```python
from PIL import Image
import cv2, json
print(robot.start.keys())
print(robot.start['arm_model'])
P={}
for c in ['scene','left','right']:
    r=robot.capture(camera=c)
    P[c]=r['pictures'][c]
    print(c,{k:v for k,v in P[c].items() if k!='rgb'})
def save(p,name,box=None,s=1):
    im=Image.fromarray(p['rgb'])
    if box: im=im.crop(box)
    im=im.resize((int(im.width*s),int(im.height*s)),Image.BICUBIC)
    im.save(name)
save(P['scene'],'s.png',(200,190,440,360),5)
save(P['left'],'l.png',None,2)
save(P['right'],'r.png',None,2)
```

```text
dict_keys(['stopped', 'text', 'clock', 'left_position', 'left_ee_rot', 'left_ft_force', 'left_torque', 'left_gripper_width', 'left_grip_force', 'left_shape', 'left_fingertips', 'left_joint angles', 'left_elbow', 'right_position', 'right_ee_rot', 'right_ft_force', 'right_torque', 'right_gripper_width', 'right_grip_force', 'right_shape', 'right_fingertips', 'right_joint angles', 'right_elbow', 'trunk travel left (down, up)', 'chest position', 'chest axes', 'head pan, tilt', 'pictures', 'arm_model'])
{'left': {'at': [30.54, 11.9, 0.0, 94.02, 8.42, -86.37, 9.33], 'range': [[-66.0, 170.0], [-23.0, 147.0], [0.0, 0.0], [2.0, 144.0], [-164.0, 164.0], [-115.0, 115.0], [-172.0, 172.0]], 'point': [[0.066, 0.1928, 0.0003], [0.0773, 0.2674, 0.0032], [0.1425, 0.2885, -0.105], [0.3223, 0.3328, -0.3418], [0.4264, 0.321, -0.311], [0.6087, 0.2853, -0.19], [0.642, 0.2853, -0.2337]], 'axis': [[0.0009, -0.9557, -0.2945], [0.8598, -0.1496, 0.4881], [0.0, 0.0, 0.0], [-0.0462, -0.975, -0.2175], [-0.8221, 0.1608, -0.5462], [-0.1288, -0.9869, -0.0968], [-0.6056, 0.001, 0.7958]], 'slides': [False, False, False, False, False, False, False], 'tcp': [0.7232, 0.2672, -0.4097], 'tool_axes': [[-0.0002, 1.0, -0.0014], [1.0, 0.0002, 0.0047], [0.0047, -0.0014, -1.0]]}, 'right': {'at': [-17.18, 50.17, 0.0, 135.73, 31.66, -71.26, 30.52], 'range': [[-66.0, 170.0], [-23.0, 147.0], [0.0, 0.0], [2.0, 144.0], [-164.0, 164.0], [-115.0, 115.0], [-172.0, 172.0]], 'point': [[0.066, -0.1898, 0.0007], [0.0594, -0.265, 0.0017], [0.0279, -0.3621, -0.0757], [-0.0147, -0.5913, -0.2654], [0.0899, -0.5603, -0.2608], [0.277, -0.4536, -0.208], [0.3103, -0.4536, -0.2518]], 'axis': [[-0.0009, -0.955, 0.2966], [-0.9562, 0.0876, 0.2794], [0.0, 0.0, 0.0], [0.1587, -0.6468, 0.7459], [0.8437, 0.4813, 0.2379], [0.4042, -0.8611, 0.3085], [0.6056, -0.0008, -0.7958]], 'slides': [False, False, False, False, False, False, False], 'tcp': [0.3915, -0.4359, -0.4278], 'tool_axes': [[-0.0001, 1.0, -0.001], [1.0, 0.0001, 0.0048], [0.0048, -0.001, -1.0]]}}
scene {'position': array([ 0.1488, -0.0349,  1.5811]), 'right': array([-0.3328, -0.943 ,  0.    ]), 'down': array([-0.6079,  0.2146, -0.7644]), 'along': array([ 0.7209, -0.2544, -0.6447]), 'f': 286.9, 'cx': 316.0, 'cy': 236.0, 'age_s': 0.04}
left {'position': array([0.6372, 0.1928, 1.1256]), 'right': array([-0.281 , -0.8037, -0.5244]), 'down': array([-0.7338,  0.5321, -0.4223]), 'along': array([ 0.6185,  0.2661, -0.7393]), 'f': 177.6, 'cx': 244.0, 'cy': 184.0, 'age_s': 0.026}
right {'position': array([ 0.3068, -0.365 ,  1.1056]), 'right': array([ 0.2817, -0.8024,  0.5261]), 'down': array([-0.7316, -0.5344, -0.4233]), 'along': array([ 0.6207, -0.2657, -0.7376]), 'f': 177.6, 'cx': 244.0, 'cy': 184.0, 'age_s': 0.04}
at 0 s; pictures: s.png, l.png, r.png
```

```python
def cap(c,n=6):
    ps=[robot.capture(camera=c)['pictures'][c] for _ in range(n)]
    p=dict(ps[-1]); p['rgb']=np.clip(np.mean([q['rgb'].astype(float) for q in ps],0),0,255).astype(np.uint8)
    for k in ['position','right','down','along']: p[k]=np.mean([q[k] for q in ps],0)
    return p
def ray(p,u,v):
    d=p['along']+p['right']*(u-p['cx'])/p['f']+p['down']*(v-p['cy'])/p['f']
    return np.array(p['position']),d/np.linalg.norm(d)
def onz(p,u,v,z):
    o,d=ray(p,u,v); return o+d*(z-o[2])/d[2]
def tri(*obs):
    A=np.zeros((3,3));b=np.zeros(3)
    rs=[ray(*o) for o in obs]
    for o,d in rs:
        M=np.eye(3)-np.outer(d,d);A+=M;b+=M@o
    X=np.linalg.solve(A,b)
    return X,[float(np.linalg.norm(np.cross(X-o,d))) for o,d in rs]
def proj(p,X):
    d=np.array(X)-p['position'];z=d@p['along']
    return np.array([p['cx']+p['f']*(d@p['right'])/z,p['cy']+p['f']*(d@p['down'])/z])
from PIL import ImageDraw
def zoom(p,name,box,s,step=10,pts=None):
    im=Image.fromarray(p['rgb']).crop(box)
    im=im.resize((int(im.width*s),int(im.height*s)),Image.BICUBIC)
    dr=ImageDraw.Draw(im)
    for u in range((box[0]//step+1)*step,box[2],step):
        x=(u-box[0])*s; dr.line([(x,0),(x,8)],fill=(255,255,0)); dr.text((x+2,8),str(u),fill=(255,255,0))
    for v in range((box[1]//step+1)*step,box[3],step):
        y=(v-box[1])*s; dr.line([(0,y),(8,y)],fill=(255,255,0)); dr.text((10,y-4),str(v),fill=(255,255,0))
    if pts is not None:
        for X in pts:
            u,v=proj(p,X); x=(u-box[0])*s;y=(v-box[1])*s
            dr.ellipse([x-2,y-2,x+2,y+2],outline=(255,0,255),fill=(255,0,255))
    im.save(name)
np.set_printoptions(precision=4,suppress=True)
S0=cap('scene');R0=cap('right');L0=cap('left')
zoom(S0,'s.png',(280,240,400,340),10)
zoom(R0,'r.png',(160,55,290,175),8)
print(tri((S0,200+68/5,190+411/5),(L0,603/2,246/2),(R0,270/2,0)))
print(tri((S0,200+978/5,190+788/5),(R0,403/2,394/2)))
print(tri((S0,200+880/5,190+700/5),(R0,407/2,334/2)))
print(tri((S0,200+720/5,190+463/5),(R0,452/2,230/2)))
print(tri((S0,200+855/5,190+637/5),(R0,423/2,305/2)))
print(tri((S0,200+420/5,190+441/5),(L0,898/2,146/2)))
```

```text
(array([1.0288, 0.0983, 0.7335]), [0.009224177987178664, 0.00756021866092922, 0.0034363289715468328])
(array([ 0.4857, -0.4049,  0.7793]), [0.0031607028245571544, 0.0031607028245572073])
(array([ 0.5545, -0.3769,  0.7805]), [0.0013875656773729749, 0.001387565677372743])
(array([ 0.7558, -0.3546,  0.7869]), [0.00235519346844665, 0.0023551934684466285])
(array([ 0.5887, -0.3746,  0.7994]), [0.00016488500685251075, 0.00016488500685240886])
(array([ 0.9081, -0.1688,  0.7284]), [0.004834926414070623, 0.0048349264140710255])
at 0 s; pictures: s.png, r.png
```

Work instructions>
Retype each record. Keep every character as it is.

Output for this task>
```python
from PIL import Image
import cv2, json
print(robot.start.keys())
print(robot.start['arm_model'])
P={}
for c in ['scene','left','right']:
    r=robot.capture(camera=c)
    P[c]=r['pictures'][c]
    print(c,{k:v for k,v in P[c].items() if k!='rgb'})
def save(p,name,box=None,s=1):
    im=Image.fromarray(p['rgb'])
    if box: im=im.crop(box)
    im=im.resize((int(im.width*s),int(im.height*s)),Image.BICUBIC)
    im.save(name)
save(P['scene'],'s.png',(200,190,440,360),5)
save(P['left'],'l.png',None,2)
save(P['right'],'r.png',None,2)
```

```text
dict_keys(['stopped', 'text', 'clock', 'left_position', 'left_ee_rot', 'left_ft_force', 'left_torque', 'left_gripper_width', 'left_grip_force', 'left_shape', 'left_fingertips', 'left_joint angles', 'left_elbow', 'right_position', 'right_ee_rot', 'right_ft_force', 'right_torque', 'right_gripper_width', 'right_grip_force', 'right_shape', 'right_fingertips', 'right_joint angles', 'right_elbow', 'trunk travel left (down, up)', 'chest position', 'chest axes', 'head pan, tilt', 'pictures', 'arm_model'])
{'left': {'at': [30.54, 11.9, 0.0, 94.02, 8.42, -86.37, 9.33], 'range': [[-66.0, 170.0], [-23.0, 147.0], [0.0, 0.0], [2.0, 144.0], [-164.0, 164.0], [-115.0, 115.0], [-172.0, 172.0]], 'point': [[0.066, 0.1928, 0.0003], [0.0773, 0.2674, 0.0032], [0.1425, 0.2885, -0.105], [0.3223, 0.3328, -0.3418], [0.4264, 0.321, -0.311], [0.6087, 0.2853, -0.19], [0.642, 0.2853, -0.2337]], 'axis': [[0.0009, -0.9557, -0.2945], [0.8598, -0.1496, 0.4881], [0.0, 0.0, 0.0], [-0.0462, -0.975, -0.2175], [-0.8221, 0.1608, -0.5462], [-0.1288, -0.9869, -0.0968], [-0.6056, 0.001, 0.7958]], 'slides': [False, False, False, False, False, False, False], 'tcp': [0.7232, 0.2672, -0.4097], 'tool_axes': [[-0.0002, 1.0, -0.0014], [1.0, 0.0002, 0.0047], [0.0047, -0.0014, -1.0]]}, 'right': {'at': [-17.18, 50.17, 0.0, 135.73, 31.66, -71.26, 30.52], 'range': [[-66.0, 170.0], [-23.0, 147.0], [0.0, 0.0], [2.0, 144.0], [-164.0, 164.0], [-115.0, 115.0], [-172.0, 172.0]], 'point': [[0.066, -0.1898, 0.0007], [0.0594, -0.265, 0.0017], [0.0279, -0.3621, -0.0757], [-0.0147, -0.5913, -0.2654], [0.0899, -0.5603, -0.2608], [0.277, -0.4536, -0.208], [0.3103, -0.4536, -0.2518]], 'axis': [[-0.0009, -0.955, 0.2966], [-0.9562, 0.0876, 0.2794], [0.0, 0.0, 0.0], [0.1587, -0.6468, 0.7459], [0.8437, 0.4813, 0.2379], [0.4042, -0.8611, 0.3085], [0.6056, -0.0008, -0.7958]], 'slides': [False, False, False, False, False, False, False], 'tcp': [0.3915, -0.4359, -0.4278], 'tool_axes': [[-0.0001, 1.0, -0.001], [1.0, 0.0001, 0.0048], [0.0048, -0.001, -1.0]]}}
scene {'position': array([ 0.1488, -0.0349,  1.5811]), 'right': array([-0.3328, -0.943 ,  0.    ]), 'down': array([-0.6079,  0.2146, -0.7644]), 'along': array([ 0.7209, -0.2544, -0.6447]), 'f': 286.9, 'cx': 316.0, 'cy': 236.0, 'age_s': 0.04}
left {'position': array([0.6372, 0.1928, 1.1256]), 'right': array([-0.281 , -0.8037, -0.5244]), 'down': array([-0.7338,  0.5321, -0.4223]), 'along': array([ 0.6185,  0.2661, -0.7393]), 'f': 177.6, 'cx': 244.0, 'cy': 184.0, 'age_s': 0.026}
right {'position': array([ 0.3068, -0.365 ,  1.1056]), 'right': array([ 0.2817, -0.8024,  0.5261]), 'down': array([-0.7316, -0.5344, -0.4233]), 'along': array([ 0.6207, -0.2657, -0.7376]), 'f': 177.6, 'cx': 244.0, 'cy': 184.0, 'age_s': 0.04}
at 0 s; pictures: s.png, l.png, r.png
```

```python
def cap(c,n=6):
    ps=[robot.capture(camera=c)['pictures'][c] for _ in range(n)]
    p=dict(ps[-1]); p['rgb']=np.clip(np.mean([q['rgb'].astype(float) for q in ps],0),0,255).astype(np.uint8)
    for k in ['position','right','down','along']: p[k]=np.mean([q[k] for q in ps],0)
    return p
def ray(p,u,v):
    d=p['along']+p['right']*(u-p['cx'])/p['f']+p['down']*(v-p['cy'])/p['f']
    return np.array(p['position']),d/np.linalg.norm(d)
def onz(p,u,v,z):
    o,d=ray(p,u,v); return o+d*(z-o[2])/d[2]
def tri(*obs):
    A=np.zeros((3,3));b=np.zeros(3)
    rs=[ray(*o) for o in obs]
    for o,d in rs:
        M=np.eye(3)-np.outer(d,d);A+=M;b+=M@o
    X=np.linalg.solve(A,b)
    return X,[float(np.linalg.norm(np.cross(X-o,d))) for o,d in rs]
def proj(p,X):
    d=np.array(X)-p['position'];z=d@p['along']
    return np.array([p['cx']+p['f']*(d@p['right'])/z,p['cy']+p['f']*(d@p['down'])/z])
from PIL import ImageDraw
def zoom(p,name,box,s,step=10,pts=None):
    im=Image.fromarray(p['rgb']).crop(box)
    im=im.resize((int(im.width*s),int(im.height*s)),Image.BICUBIC)
    dr=ImageDraw.Draw(im)
    for u in range((box[0]//step+1)*step,box[2],step):
        x=(u-box[0])*s; dr.line([(x,0),(x,8)],fill=(255,255,0)); dr.text((x+2,8),str(u),fill=(255,255,0))
    for v in range((box[1]//step+1)*step,box[3],step):
        y=(v-box[1])*s; dr.line([(0,y),(8,y)],fill=(255,255,0)); dr.text((10,y-4),str(v),fill=(255,255,0))
    if pts is not None:
        for X in pts:
            u,v=proj(p,X); x=(u-box[0])*s;y=(v-box[1])*s
            dr.ellipse([x-2,y-2,x+2,y+2],outline=(255,0,255),fill=(255,0,255))
    im.save(name)
np.set_printoptions(precision=4,suppress=True)
S0=cap('scene');R0=cap('right');L0=cap('left')
zoom(S0,'s.png',(280,240,400,340),10)
zoom(R0,'r.png',(160,55,290,175),8)
print(tri((S0,200+68/5,190+411/5),(L0,603/2,246/2),(R0,270/2,0)))
print(tri((S0,200+978/5,190+788/5),(R0,403/2,394/2)))
print(tri((S0,200+880/5,190+700/5),(R0,407/2,334/2)))
print(tri((S0,200+720/5,190+463/5),(R0,452/2,230/2)))
print(tri((S0,200+855/5,190+637/5),(R0,423/2,305/2)))
print(tri((S0,200+420/5,190+441/5),(L0,898/2,146/2)))
```

```text
(array([1.0288, 0.0983, 0.7335]), [0.009224177987178664, 0.00756021866092922, 0.0034363289715468328])
(array([ 0.4857, -0.4049,  0.7793]), [0.0031607028245571544, 0.0031607028245572073])
(array([ 0.5545, -0.3769,  0.7805]), [0.0013875656773729749, 0.001387565677372743])
(array([ 0.7558, -0.3546,  0.7869]), [0.00235519346844665, 0.0023551934684466285])
(array([ 0.5887, -0.3746,  0.7994]), [0.00016488500685251075, 0.00016488500685240886])
(array([ 0.9081, -0.1688,  0.7284]), [0.004834926414070623, 0.0048349264140710255])
at 0 s; pictures: s.png, r.png
```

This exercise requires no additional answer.